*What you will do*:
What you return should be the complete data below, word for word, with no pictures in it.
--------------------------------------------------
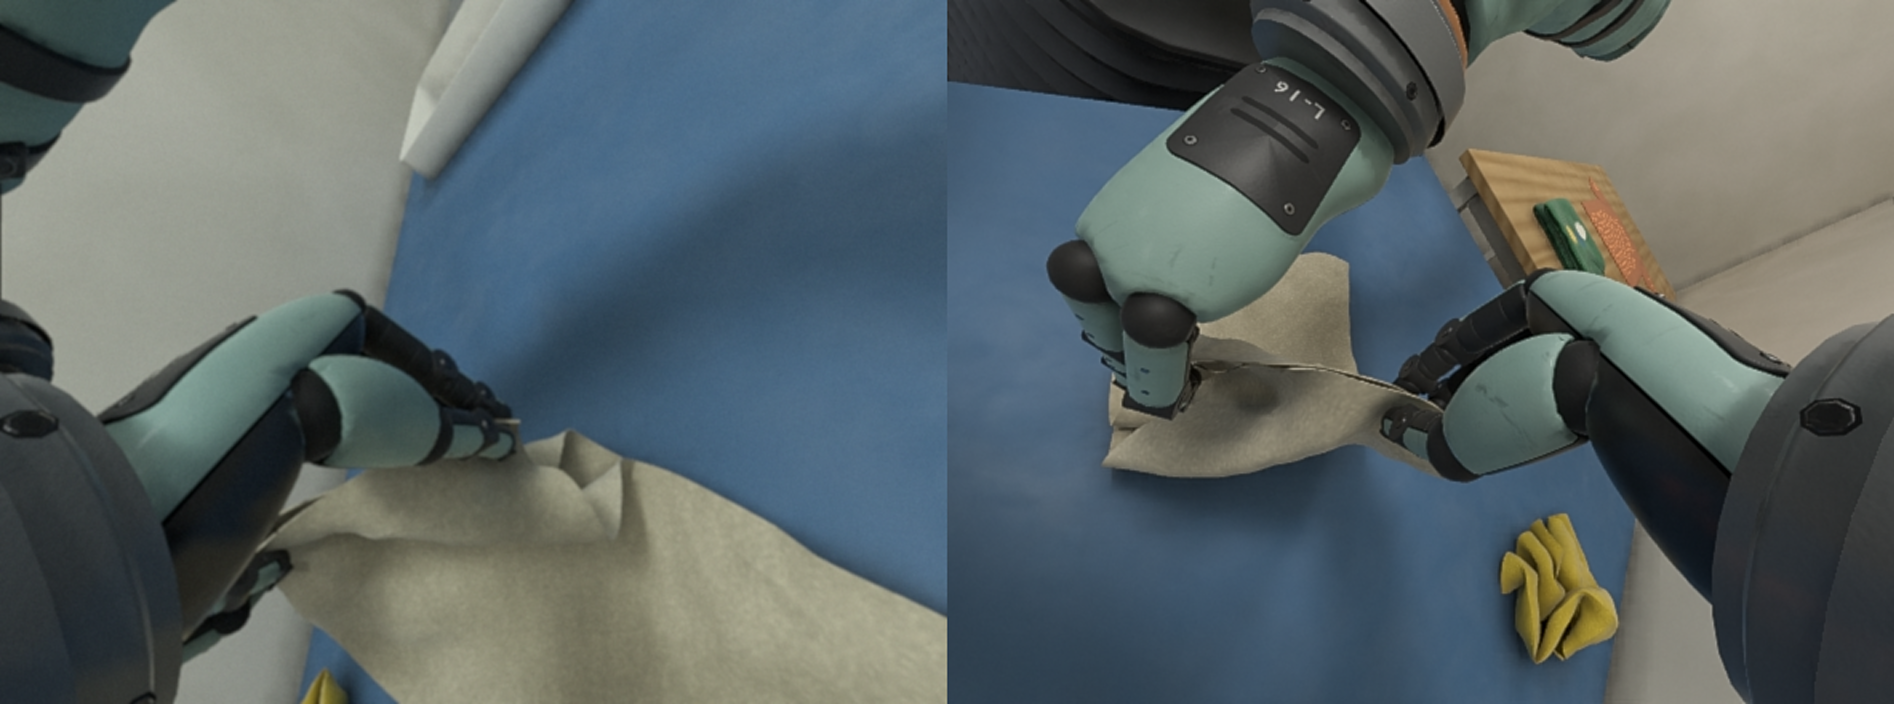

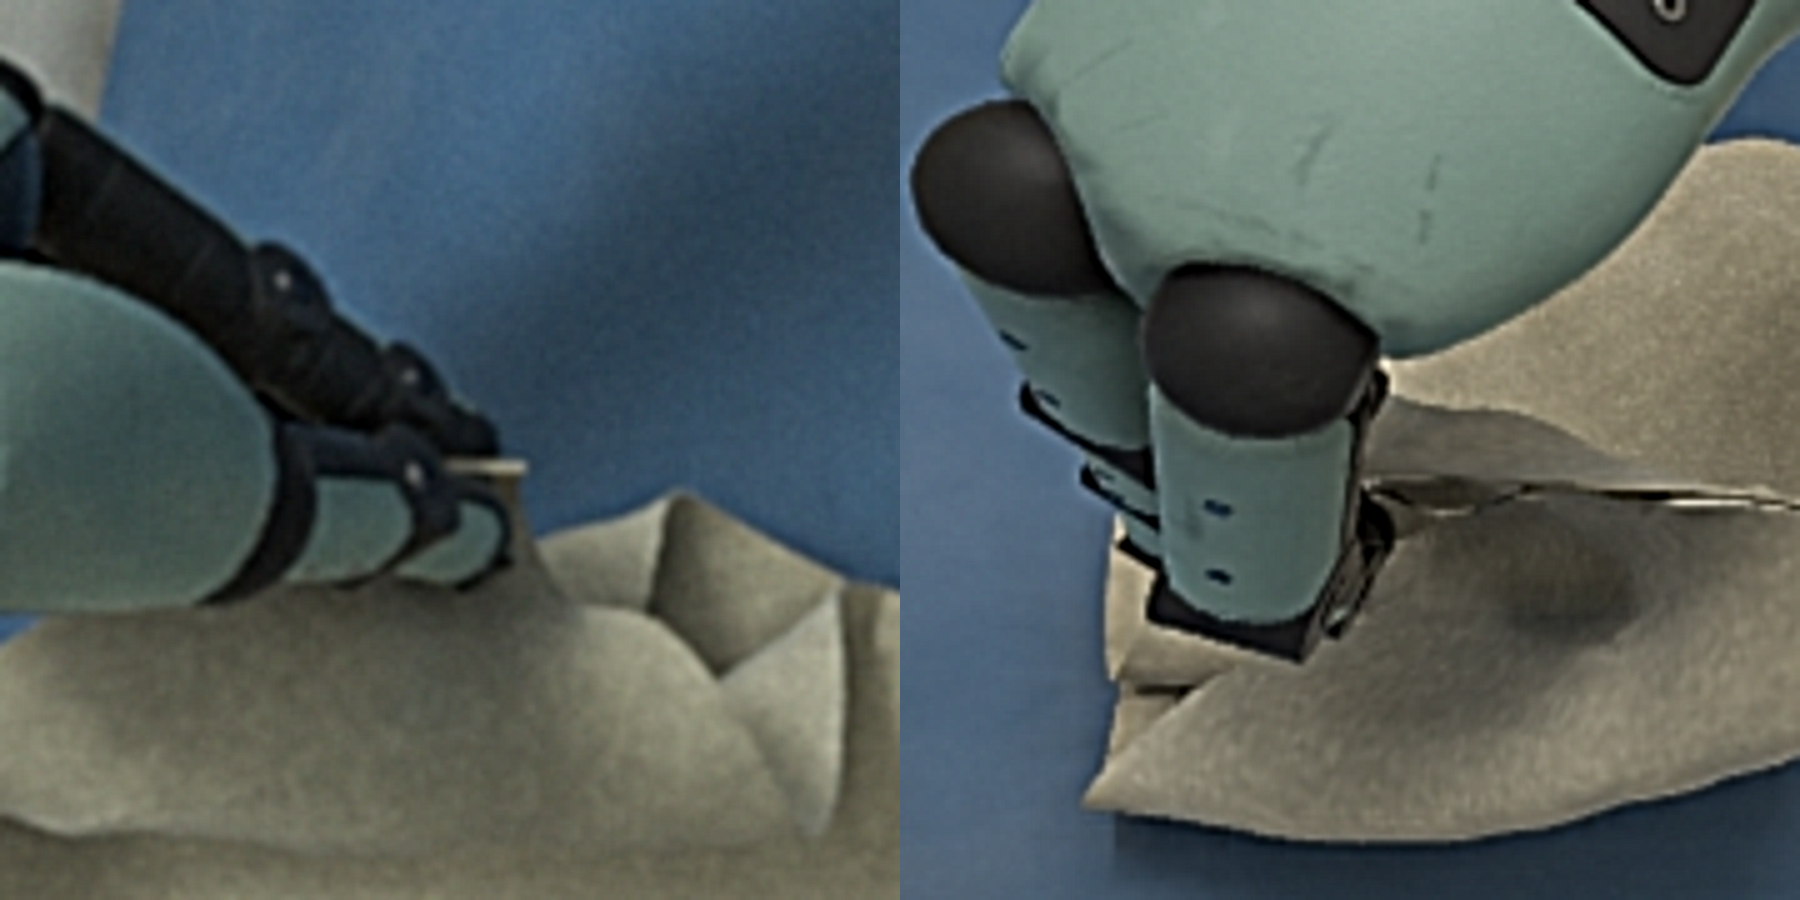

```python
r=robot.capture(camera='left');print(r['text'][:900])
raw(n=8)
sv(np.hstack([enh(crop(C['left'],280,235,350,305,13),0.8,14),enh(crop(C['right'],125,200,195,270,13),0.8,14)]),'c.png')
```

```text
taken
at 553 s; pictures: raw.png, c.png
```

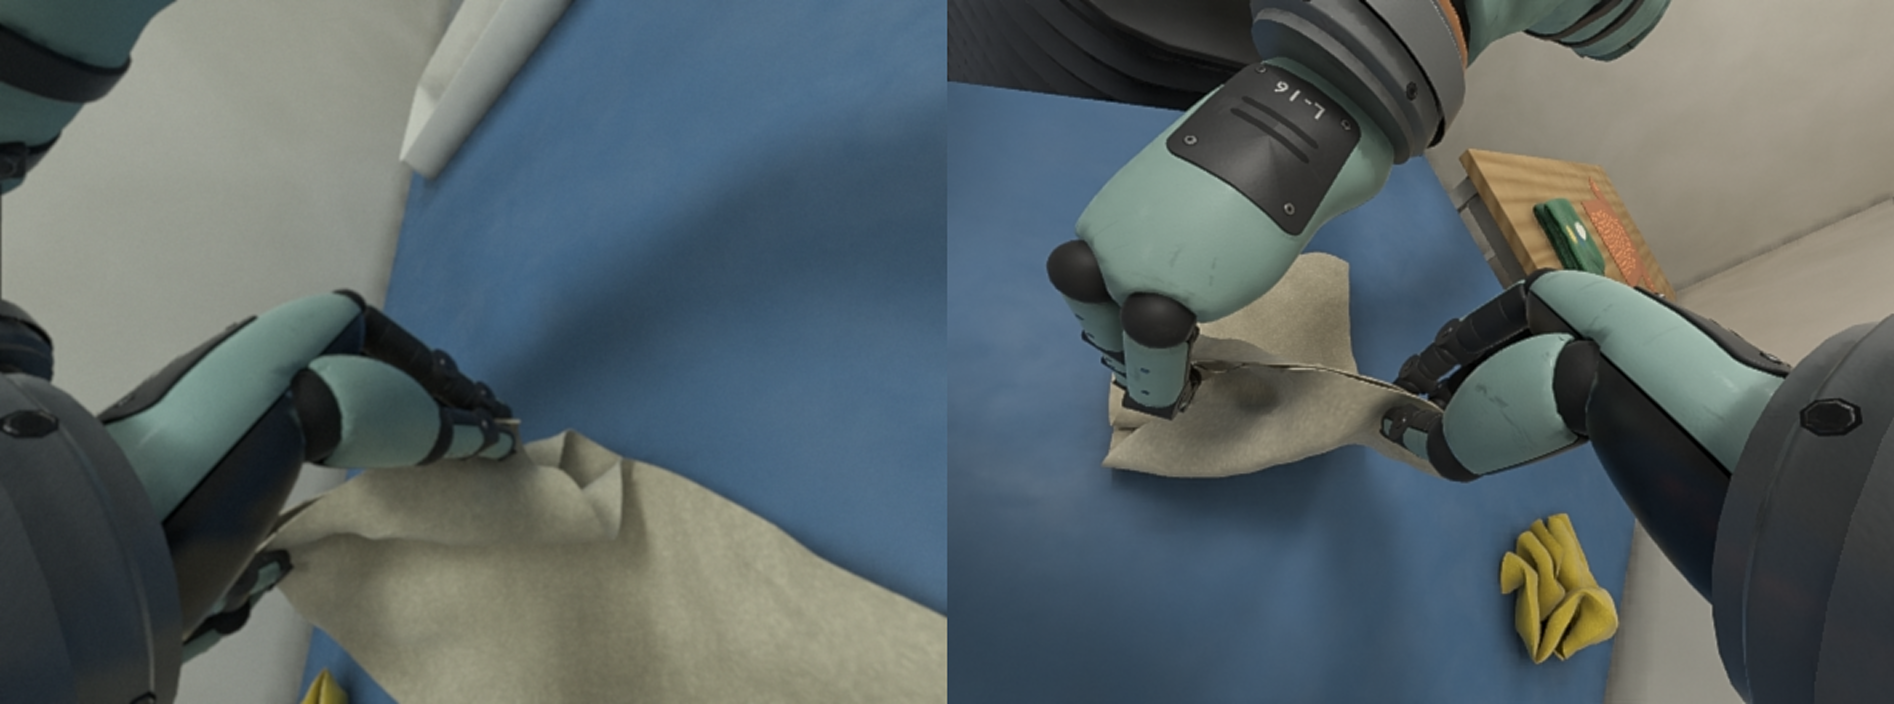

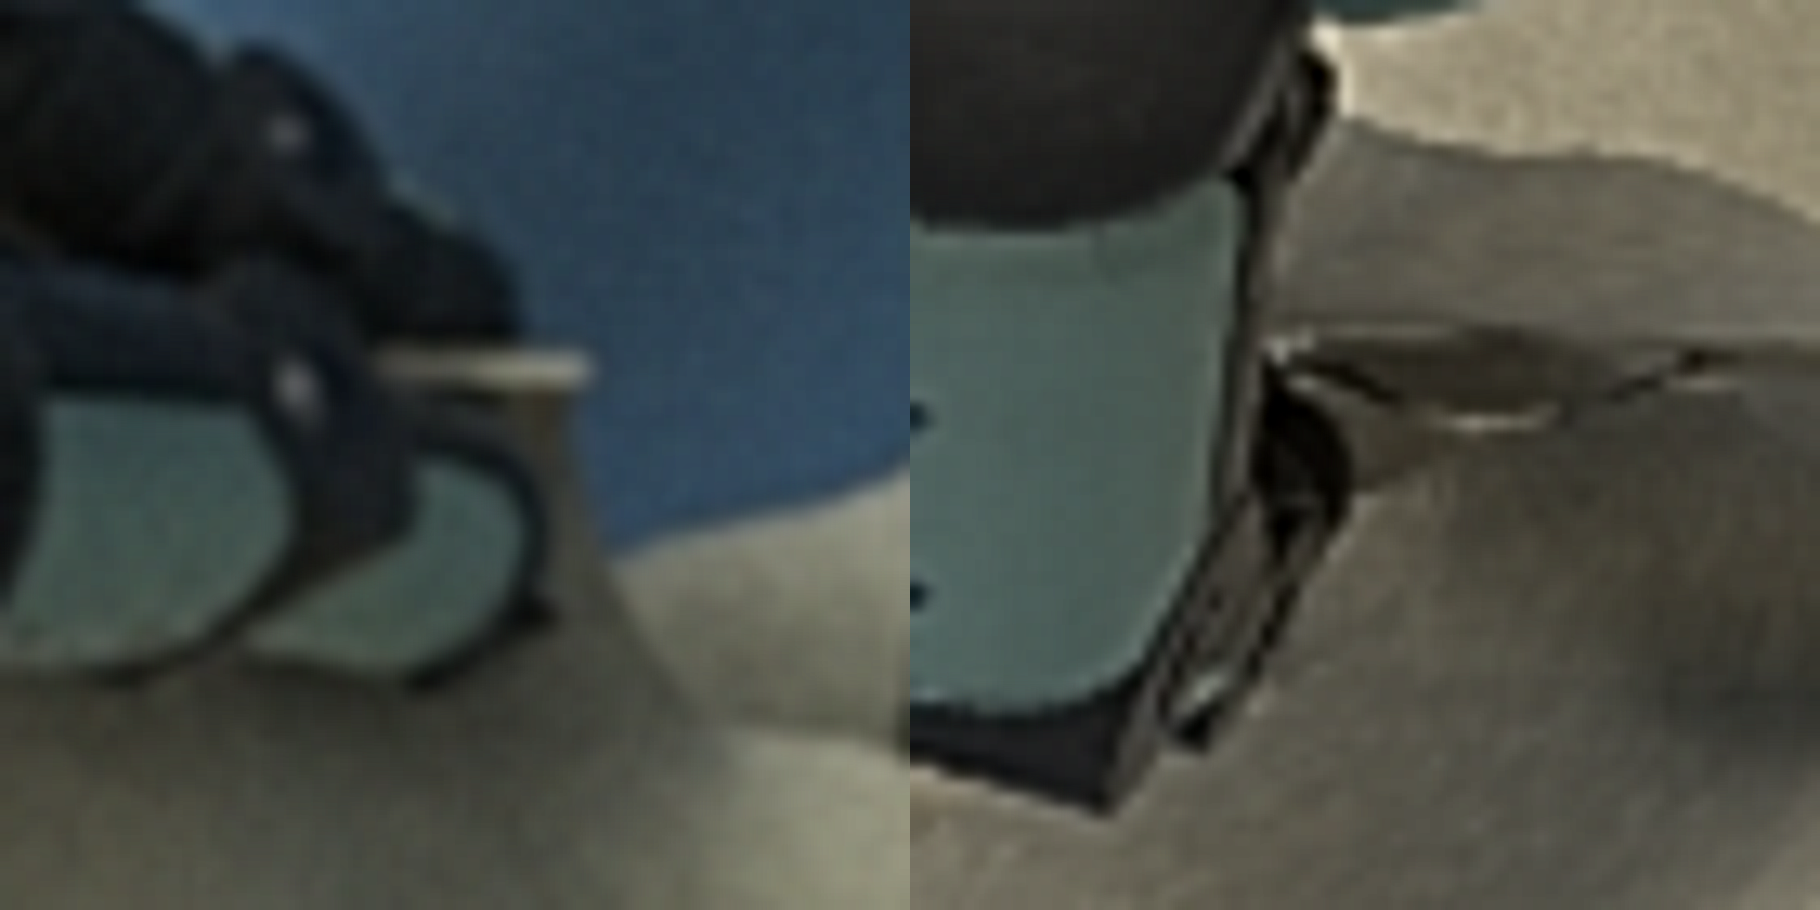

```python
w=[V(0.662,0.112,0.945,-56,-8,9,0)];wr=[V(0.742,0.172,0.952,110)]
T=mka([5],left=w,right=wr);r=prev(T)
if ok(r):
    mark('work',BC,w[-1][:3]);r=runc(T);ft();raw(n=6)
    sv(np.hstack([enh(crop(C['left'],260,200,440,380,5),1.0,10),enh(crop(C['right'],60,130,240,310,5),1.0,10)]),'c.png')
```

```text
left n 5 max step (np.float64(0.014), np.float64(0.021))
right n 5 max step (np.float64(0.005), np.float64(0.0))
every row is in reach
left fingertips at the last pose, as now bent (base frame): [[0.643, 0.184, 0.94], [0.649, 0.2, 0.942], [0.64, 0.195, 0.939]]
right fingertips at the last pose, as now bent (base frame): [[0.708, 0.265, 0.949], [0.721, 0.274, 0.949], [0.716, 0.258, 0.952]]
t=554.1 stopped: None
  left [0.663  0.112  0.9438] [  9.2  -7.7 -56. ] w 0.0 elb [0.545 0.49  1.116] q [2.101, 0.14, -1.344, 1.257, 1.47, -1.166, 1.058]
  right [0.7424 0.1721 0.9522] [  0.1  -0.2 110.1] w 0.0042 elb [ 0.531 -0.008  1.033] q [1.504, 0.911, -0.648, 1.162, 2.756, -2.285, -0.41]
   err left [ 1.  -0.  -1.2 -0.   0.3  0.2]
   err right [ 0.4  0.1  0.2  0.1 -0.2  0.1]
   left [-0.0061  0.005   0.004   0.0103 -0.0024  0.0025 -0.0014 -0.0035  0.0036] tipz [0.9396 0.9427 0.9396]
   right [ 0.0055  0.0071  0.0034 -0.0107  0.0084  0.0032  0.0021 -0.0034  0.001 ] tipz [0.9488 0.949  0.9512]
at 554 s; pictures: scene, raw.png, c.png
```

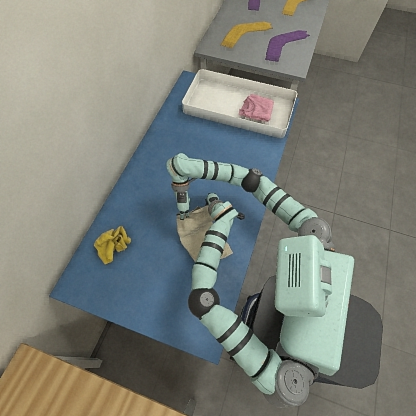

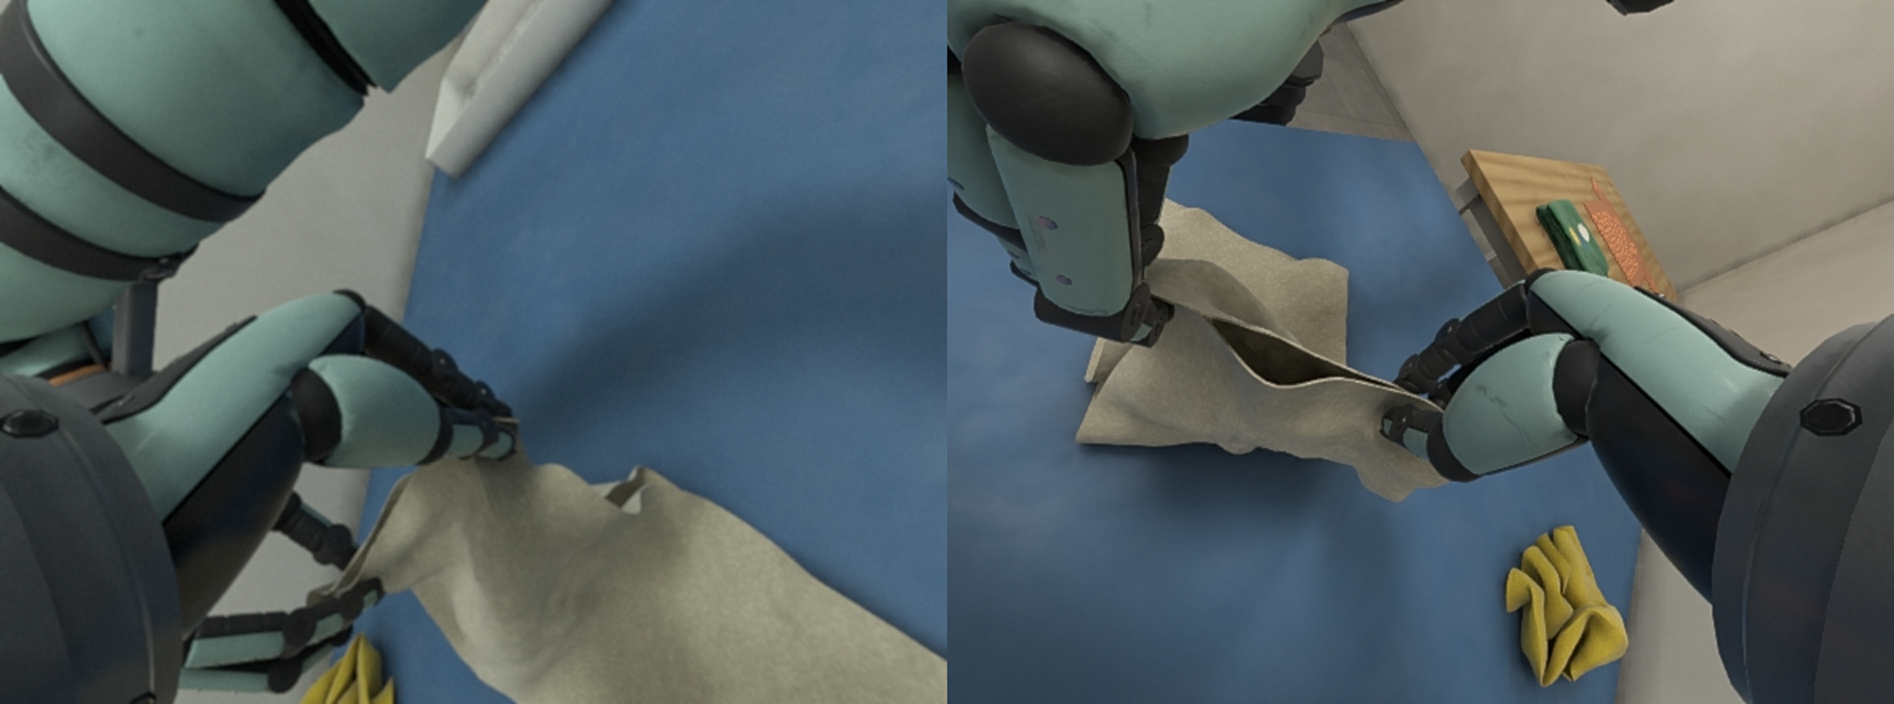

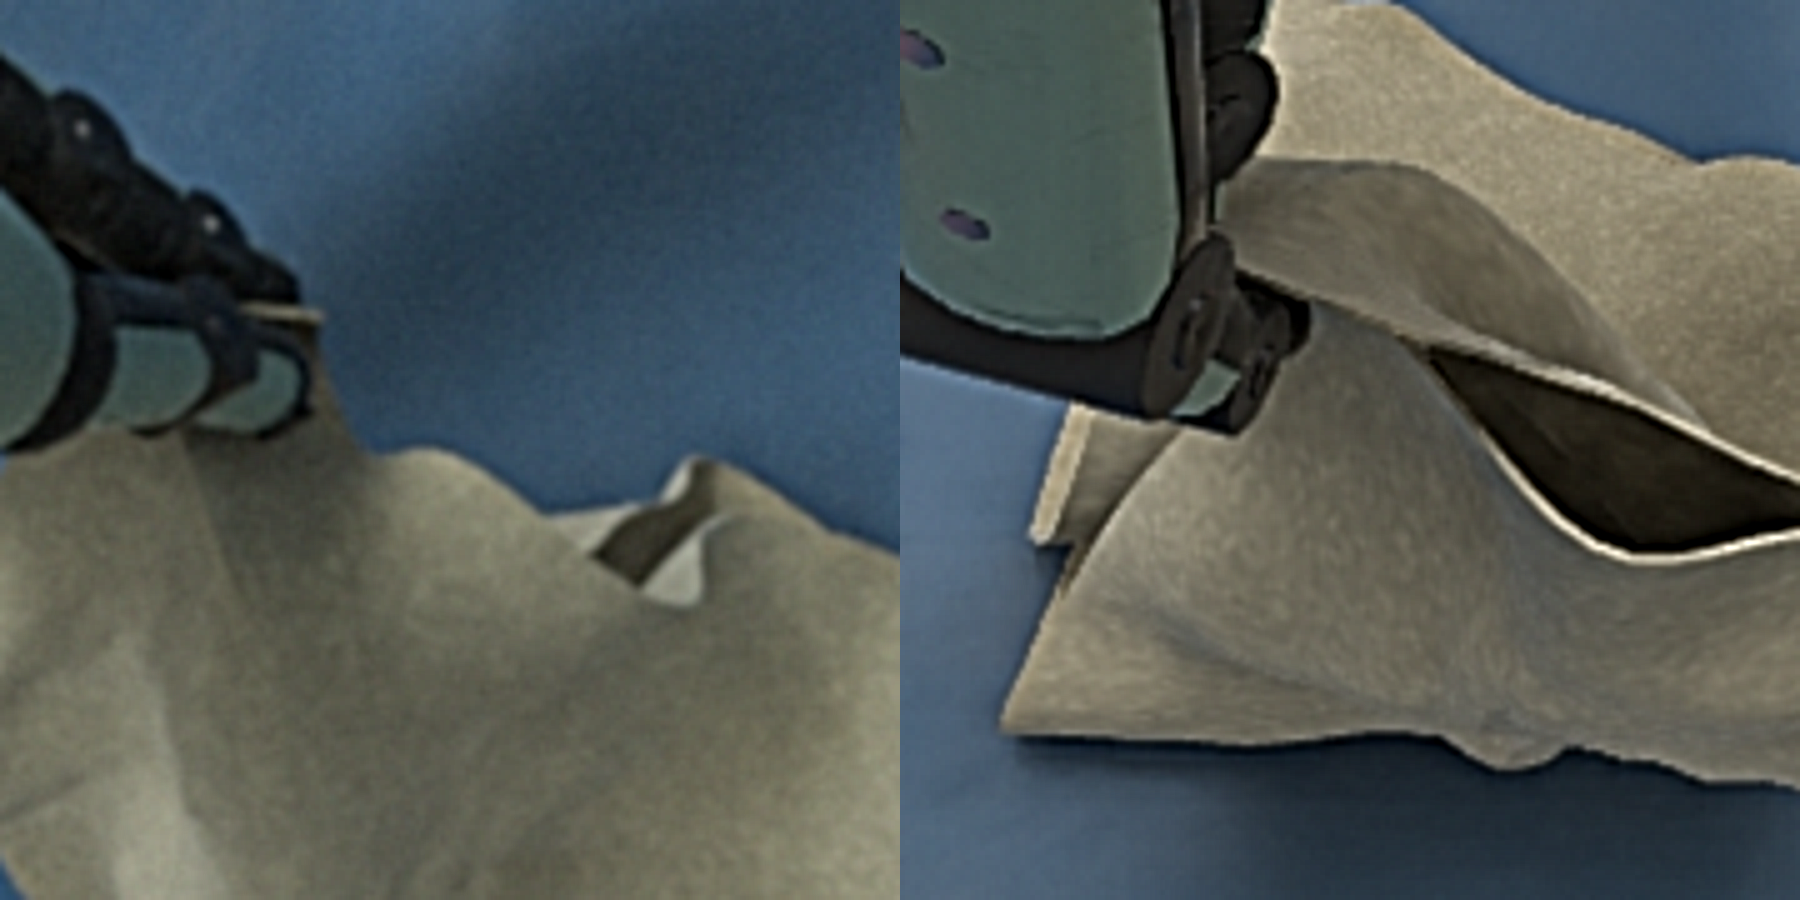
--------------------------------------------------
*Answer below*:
```python
r=robot.capture(camera='left');print(r['text'][:900])
raw(n=8)
sv(np.hstack([enh(crop(C['left'],280,235,350,305,13),0.8,14),enh(crop(C['right'],125,200,195,270,13),0.8,14)]),'c.png')
```

```text
taken
at 553 s; pictures: raw.png, c.png
```



```python
w=[V(0.662,0.112,0.945,-56,-8,9,0)];wr=[V(0.742,0.172,0.952,110)]
T=mka([5],left=w,right=wr);r=prev(T)
if ok(r):
    mark('work',BC,w[-1][:3]);r=runc(T);ft();raw(n=6)
    sv(np.hstack([enh(crop(C['left'],260,200,440,380,5),1.0,10),enh(crop(C['right'],60,130,240,310,5),1.0,10)]),'c.png')
```

```text
left n 5 max step (np.float64(0.014), np.float64(0.021))
right n 5 max step (np.float64(0.005), np.float64(0.0))
every row is in reach
left fingertips at the last pose, as now bent (base frame): [[0.643, 0.184, 0.94], [0.649, 0.2, 0.942], [0.64, 0.195, 0.939]]
right fingertips at the last pose, as now bent (base frame): [[0.708, 0.265, 0.949], [0.721, 0.274, 0.949], [0.716, 0.258, 0.952]]
t=554.1 stopped: None
  left [0.663  0.112  0.9438] [  9.2  -7.7 -56. ] w 0.0 elb [0.545 0.49  1.116] q [2.101, 0.14, -1.344, 1.257, 1.47, -1.166, 1.058]
  right [0.7424 0.1721 0.9522] [  0.1  -0.2 110.1] w 0.0042 elb [ 0.531 -0.008  1.033] q [1.504, 0.911, -0.648, 1.162, 2.756, -2.285, -0.41]
   err left [ 1.  -0.  -1.2 -0.   0.3  0.2]
   err right [ 0.4  0.1  0.2  0.1 -0.2  0.1]
   left [-0.0061  0.005   0.004   0.0103 -0.0024  0.0025 -0.0014 -0.0035  0.0036] tipz [0.9396 0.9427 0.9396]
   right [ 0.0055  0.0071  0.0034 -0.0107  0.0084  0.0032  0.0021 -0.0034  0.001 ] tipz [0.9488 0.949  0.9512]
at 554 s; pictures: scene, raw.png, c.png
```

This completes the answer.